3 ways to use content marketing

From my experience, there seem to be three main ways to use c ontent marketing for your business. I offer the same piece of advice to pretty much everyone I talk to about content marketing, which is: work out why you're using content marketing and what your goals are. Then you can choose the method that suits you best.

If you don't know why you're doing something, you can't measure whether it's working or not.

Method one: driving traffic

Driving traffic is the most broad of these three methods. Using content marketing to drive traffic would force you to focus on things like click-worthy headlines, trending or popular topics, having your articles republished or guest posting to get links back to your blog and making your articles easy to share.

Each method of content marketing will force you to focus on different areas, which is why I advocate knowing which method you're using. You don't want to realise after months of hard work that you've been focusing on the wrong things.

Because driving traffic is such a broad method, it means that you're going after eyeballs on your content—any eyeballs. You'll focus a lot less on reaching the "right" people, and just go after anyone who will click. In the past this method has often seen me trying to push a blog post on Hacker News because that's where the traffic is, regardless of whether the topic was appropriate or not.

It's not necessarily a bad method, though. It's a bit like throwing everything at the wall and seeing what sticks; the more traffic you can get to your blog, the more people you'll find who love what you do and want more of it.

One thing to keep in mind about this method is that traffic will often spike due to unknown causes or uncontrollable reasons. For instance, maybe a high-profile blogger links to one of your articles, or you get something republished on a popular blog with lots of traffic. Or sometimes it's just that a post you write will go nuts on your own blog—everyone will be scrambling to read it while the similar post you wrote last week withers away in your archives. It's just the way of content marketing that you'll see spikes of traffic sometimes which are impossible to systematically replicate.

Because of that, I like to focus on baseline traffic as a measurable goal. If your average traffic has been increasing month over month for the past year, you're probably doing something right. When you look at those numbers, it won't matter that you had a week where your traffic dipped, or a particularly huge day three months ago.

Method two: building familiarity and trust

This method is inspired by Rand Fishkin from Moz. Rand put together a slide deck years ago that explained how to use content marketing and I've been leaning on it heavily ever since I came across it.

Rand argues against using content to directly gain leads or conversions, and instead focus on building familiarity, likeability and trust with your audience. He also points out that this is a broad content strategy. When you're building a rapport with your audience, you can create content that's not only relevant to current or potential customers, but to anyone who knows them. An introduction to your content by a trusted friend is surely a quality lead to what may become a strong relationship in time.

Relationships are a lot harder to quantify than clicks or signups. The intangibility of content marketing results is often a turnoff, but there are a few things you can look at to see whether this method is working. Return visitors, followers on social media and mentions of your brand on blogs, social media posts and forums all point to a strong community that feels engaged with you.

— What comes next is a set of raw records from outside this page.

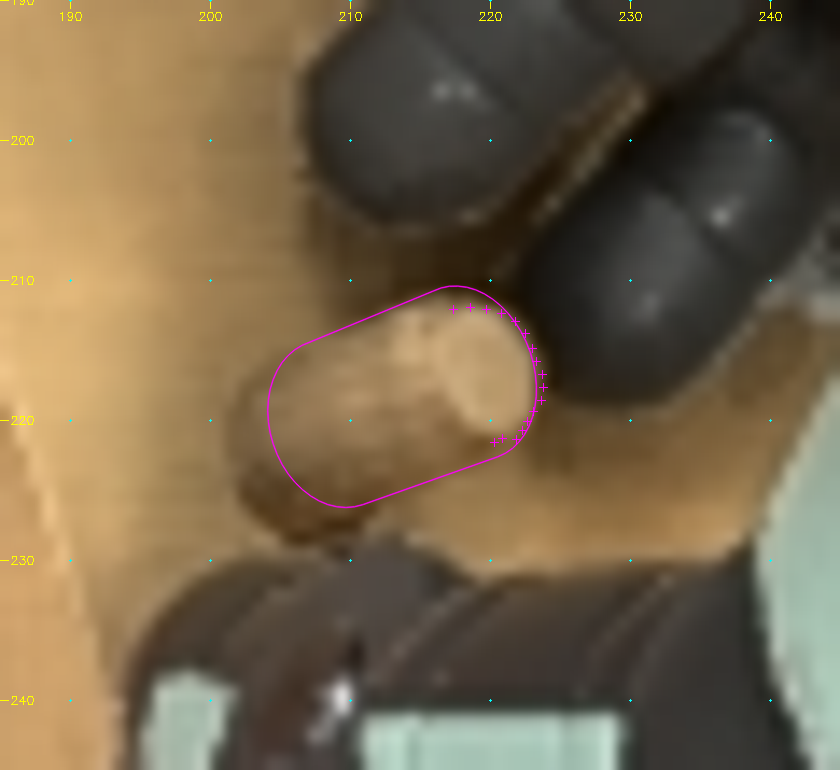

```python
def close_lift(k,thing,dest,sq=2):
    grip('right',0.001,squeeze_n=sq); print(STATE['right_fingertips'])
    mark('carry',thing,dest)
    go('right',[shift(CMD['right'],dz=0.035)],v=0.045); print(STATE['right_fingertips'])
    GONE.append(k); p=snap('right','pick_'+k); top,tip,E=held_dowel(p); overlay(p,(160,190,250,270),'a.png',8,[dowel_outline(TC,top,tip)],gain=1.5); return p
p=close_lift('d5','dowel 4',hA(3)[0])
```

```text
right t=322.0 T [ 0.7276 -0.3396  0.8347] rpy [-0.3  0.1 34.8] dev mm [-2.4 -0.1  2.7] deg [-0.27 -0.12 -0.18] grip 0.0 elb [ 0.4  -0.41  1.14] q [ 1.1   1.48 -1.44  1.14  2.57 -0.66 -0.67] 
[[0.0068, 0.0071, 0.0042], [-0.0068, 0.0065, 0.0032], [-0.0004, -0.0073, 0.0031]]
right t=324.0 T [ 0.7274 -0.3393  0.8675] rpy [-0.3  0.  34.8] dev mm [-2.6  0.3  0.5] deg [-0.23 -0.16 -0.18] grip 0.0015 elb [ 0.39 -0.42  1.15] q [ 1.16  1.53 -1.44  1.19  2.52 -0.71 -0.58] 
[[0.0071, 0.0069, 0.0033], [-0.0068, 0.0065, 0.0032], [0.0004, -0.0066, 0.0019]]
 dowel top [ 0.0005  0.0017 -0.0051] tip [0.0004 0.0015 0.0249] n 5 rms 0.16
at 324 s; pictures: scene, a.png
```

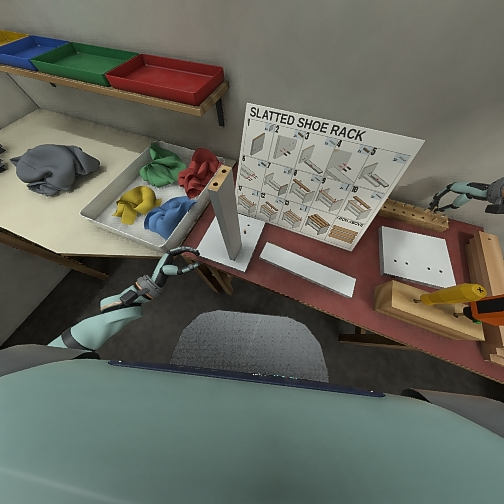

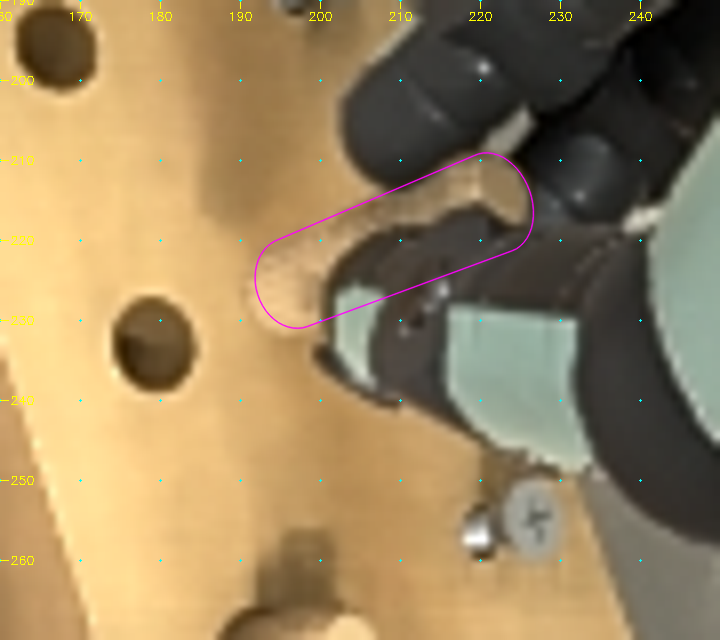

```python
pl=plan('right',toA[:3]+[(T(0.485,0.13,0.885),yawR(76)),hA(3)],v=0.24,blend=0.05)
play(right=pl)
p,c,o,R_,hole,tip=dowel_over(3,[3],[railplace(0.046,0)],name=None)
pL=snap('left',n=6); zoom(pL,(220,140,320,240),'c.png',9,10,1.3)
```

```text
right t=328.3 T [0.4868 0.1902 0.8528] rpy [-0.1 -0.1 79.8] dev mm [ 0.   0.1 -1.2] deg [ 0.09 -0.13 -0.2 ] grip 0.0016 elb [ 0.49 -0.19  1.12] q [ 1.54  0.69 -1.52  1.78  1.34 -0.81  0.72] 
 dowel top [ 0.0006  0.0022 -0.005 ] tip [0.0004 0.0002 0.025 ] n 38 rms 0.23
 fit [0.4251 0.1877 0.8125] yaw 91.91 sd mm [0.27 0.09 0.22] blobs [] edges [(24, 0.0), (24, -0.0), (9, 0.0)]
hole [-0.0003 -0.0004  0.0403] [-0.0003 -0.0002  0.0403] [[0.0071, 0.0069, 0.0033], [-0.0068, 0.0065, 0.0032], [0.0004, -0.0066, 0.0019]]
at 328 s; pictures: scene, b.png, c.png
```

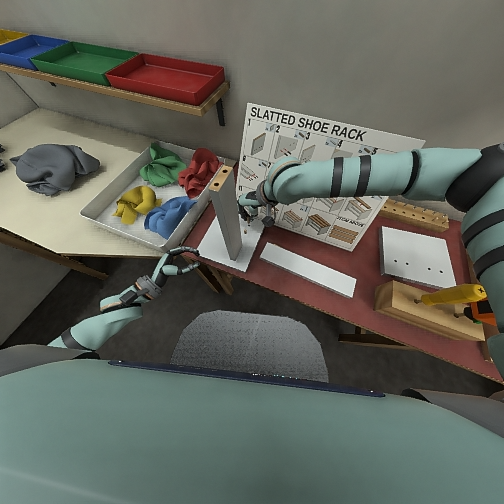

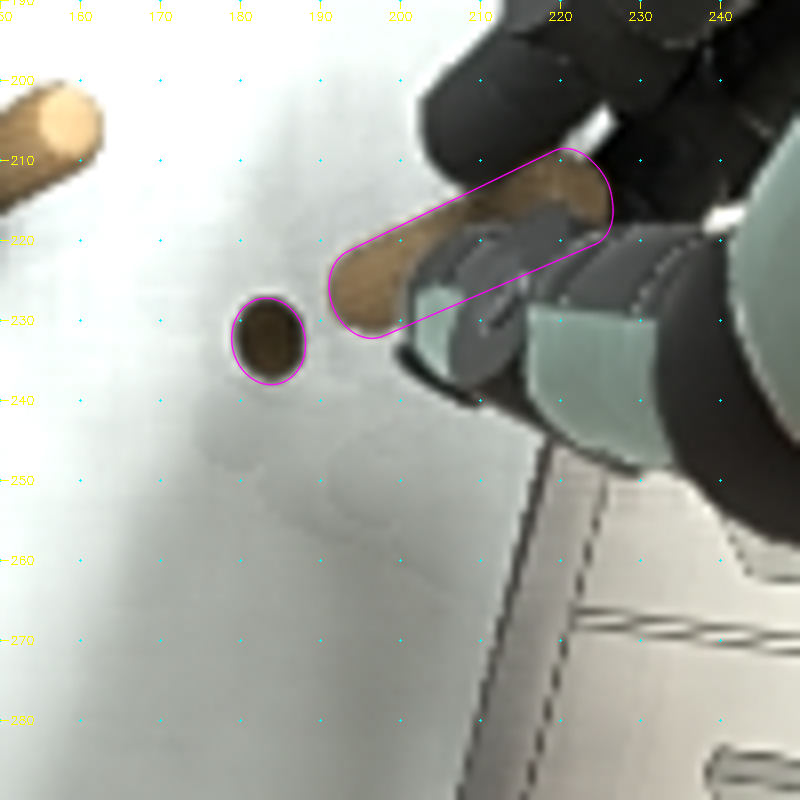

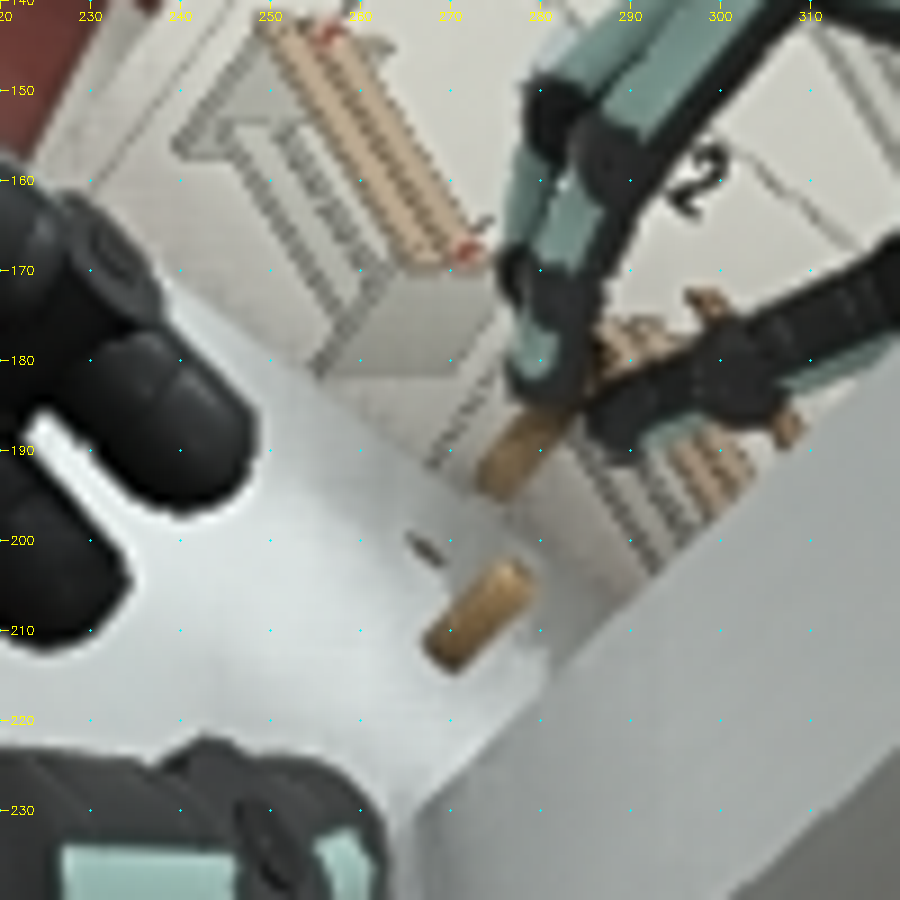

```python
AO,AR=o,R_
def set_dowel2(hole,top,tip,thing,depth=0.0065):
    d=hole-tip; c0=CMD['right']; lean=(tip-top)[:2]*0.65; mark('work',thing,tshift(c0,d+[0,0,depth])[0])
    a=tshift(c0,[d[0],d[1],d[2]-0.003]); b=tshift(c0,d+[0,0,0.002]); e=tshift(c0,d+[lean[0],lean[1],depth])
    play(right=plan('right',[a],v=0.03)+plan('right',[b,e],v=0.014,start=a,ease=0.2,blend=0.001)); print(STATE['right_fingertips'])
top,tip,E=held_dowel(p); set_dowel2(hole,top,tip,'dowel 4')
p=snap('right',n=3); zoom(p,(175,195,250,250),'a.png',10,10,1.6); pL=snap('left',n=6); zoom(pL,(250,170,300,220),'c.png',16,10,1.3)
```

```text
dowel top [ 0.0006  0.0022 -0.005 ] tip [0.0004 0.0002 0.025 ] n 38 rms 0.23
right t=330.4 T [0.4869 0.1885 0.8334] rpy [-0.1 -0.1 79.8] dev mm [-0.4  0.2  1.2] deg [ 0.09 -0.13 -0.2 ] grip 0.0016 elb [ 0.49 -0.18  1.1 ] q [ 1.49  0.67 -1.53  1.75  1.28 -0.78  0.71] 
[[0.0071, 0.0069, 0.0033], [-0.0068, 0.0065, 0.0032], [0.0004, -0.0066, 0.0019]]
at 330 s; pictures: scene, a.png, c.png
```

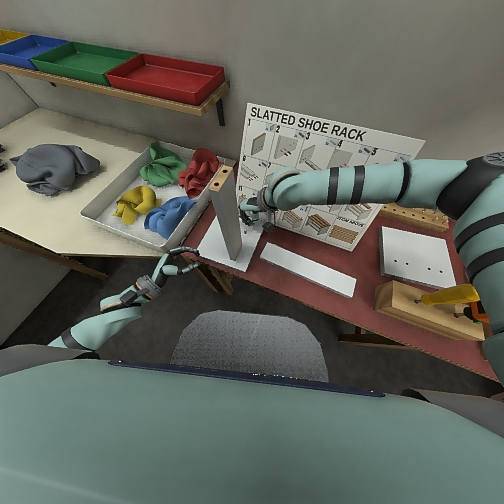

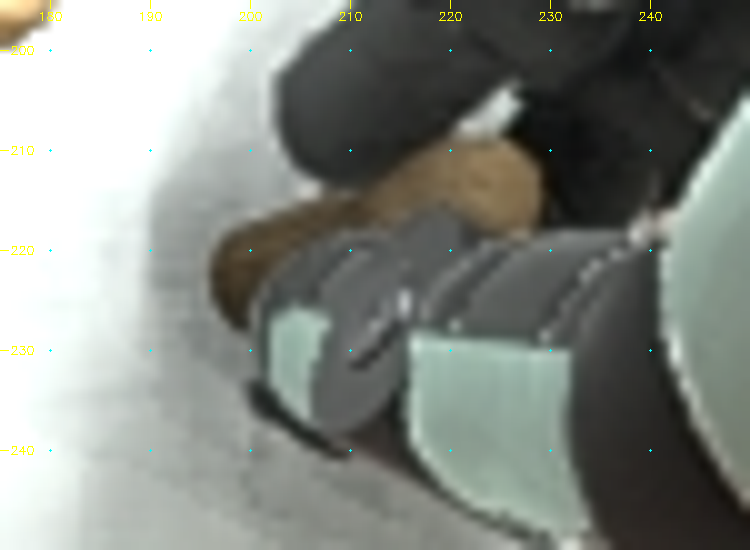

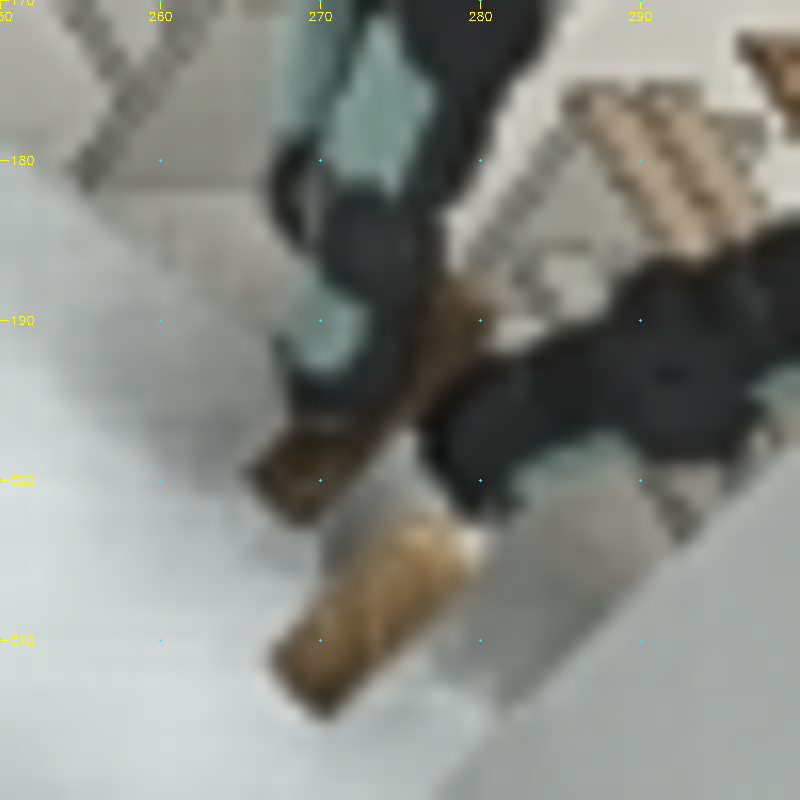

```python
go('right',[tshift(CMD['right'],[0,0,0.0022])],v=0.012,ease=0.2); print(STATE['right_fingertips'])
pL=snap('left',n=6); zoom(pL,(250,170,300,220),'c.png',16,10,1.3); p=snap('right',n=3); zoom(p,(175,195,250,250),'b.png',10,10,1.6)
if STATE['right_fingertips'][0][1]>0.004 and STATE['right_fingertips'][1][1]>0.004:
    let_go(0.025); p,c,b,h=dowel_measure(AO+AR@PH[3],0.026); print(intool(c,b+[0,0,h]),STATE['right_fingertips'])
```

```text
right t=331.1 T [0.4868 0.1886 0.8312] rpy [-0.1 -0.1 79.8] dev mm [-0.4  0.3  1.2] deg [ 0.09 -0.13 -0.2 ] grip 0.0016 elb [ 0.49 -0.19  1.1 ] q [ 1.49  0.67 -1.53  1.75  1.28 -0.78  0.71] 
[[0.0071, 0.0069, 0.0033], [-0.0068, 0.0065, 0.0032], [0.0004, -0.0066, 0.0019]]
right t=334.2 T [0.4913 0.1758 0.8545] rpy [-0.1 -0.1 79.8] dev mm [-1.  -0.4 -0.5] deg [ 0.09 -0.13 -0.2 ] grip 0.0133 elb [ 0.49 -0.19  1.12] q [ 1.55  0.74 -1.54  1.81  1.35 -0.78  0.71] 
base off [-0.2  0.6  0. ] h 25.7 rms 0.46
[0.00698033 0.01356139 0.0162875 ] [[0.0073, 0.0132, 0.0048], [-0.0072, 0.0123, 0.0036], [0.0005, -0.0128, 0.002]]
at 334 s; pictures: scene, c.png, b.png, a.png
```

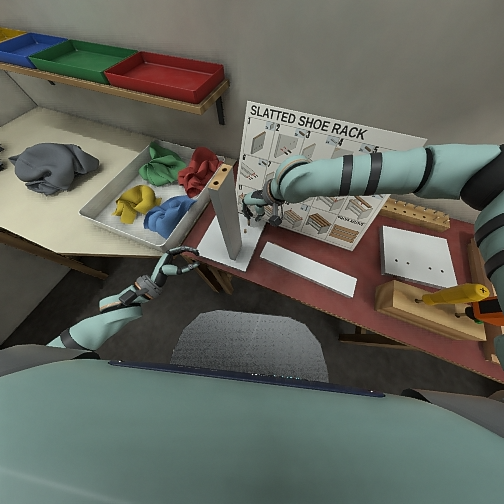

If this is your aim with content marketing, you'll focus less on "any content people will click on" and more on content that is useful, credible, high-quality and unique. When most people start out with content marketing, they don't have many resources to work with. This often leads to a choice between creating high-quality content less often or maintaining a very regular publishing schedule of lower-quality content. If you're building a relationship with your audience, trust is paramount. Putting out exceptional work less often than you'd like is the compromise I'd suggest, versus losing (or never gaining in the first place) your readers' trust by producing mediocre content they don't care about.

Method three: driving conversions

The most specific of these three methods is to drive conversions. The goal in this case is generally to get readers to sign up for something: your product, your mailing list or buying a book or other secondary product. Just like you would with a landing page, this method calls for optimising the flow from entrance to signup (or purchase).

Of all three methods this is my least favourite, and the one I'd be least likely to recommend using content marketing for. Conversions are a short-term, optimisation area of marketing, whereas content marketing is a long game that draws customers in slowly.

This doesn't mean you can't use content for conversions, though. It just means your focus will be a lot smaller. You'll be writing specifically for current and potential customers so your topic pool will be smaller, your social outreach will be more targeted and you'll spend a lot of time focusing on how well your content converts, and editing things like your blog layout and calls-to-action about your product. This is kind of like the advertorial of content marketing: it's ostensibly content, but you care more about sales than writing a good post.

Choosing your own method

You may use a mixture of these methods, but knowing which one is your main goal can help you focus and make decisions about your content strategy. It also makes it easier to choose which metrics to focus on so you can measure your progress.